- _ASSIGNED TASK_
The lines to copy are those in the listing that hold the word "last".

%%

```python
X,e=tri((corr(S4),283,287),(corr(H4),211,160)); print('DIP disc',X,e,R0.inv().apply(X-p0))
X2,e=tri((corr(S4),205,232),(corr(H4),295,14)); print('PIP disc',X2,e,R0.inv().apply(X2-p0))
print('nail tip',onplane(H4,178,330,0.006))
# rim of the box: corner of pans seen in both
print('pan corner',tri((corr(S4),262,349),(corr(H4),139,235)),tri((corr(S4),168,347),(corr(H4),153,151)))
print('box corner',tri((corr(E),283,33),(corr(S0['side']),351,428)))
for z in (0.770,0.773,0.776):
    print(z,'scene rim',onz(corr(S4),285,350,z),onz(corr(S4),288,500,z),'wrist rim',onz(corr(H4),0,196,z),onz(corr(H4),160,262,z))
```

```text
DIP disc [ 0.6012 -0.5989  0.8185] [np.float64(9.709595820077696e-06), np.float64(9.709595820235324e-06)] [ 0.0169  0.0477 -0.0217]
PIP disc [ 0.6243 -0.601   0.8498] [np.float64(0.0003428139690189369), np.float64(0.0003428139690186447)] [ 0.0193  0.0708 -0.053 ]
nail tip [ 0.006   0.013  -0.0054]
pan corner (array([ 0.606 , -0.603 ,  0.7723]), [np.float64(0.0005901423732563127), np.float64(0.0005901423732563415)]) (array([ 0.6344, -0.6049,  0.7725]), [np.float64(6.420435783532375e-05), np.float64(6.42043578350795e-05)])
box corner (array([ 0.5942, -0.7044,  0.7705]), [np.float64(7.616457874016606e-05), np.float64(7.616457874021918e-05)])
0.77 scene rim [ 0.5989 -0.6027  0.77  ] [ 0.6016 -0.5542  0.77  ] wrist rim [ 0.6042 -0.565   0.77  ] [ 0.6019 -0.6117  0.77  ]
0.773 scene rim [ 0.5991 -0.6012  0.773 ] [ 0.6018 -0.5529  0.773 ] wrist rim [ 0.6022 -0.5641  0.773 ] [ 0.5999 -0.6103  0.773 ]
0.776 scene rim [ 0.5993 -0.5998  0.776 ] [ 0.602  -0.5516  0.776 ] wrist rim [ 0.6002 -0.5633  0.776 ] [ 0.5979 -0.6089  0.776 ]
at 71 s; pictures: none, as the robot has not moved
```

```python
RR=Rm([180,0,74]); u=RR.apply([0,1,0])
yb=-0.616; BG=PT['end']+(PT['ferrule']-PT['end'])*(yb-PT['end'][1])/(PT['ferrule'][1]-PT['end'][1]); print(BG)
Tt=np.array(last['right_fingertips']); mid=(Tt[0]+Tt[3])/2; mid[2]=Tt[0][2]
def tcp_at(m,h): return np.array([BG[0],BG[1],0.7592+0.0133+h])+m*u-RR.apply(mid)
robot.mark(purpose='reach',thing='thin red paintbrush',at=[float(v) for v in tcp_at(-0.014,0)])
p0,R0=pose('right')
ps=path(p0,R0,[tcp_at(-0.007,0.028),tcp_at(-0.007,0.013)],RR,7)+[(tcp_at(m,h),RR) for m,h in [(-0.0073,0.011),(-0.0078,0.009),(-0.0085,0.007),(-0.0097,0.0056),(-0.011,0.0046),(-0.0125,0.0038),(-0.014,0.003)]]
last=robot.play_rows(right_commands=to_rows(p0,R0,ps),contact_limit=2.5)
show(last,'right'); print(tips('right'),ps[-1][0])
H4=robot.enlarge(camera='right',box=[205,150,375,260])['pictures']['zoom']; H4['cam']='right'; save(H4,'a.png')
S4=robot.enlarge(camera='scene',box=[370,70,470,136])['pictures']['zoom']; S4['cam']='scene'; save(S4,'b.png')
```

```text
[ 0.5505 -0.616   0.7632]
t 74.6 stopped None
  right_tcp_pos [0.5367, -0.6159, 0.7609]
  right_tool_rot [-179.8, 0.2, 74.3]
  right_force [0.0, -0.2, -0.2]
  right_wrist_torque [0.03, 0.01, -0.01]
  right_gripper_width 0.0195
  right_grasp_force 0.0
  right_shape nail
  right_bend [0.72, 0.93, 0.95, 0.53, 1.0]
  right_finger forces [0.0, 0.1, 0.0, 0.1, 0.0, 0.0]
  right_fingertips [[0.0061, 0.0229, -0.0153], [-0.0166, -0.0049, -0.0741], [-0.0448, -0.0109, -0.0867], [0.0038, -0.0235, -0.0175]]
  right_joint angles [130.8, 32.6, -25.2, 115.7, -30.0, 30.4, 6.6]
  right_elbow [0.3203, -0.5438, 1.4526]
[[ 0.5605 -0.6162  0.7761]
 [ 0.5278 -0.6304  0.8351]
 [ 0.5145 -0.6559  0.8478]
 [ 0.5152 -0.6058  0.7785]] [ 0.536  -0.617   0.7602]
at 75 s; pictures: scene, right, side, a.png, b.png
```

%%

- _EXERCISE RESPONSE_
Tt=np.array(last['right_fingertips']); mid=(Tt[0]+Tt[3])/2; mid[2]=Tt[0][2]
last=robot.play_rows(right_commands=to_rows(p0,R0,ps),contact_limit=2.5)
show(last,'right'); print(tips('right'),ps[-1][0])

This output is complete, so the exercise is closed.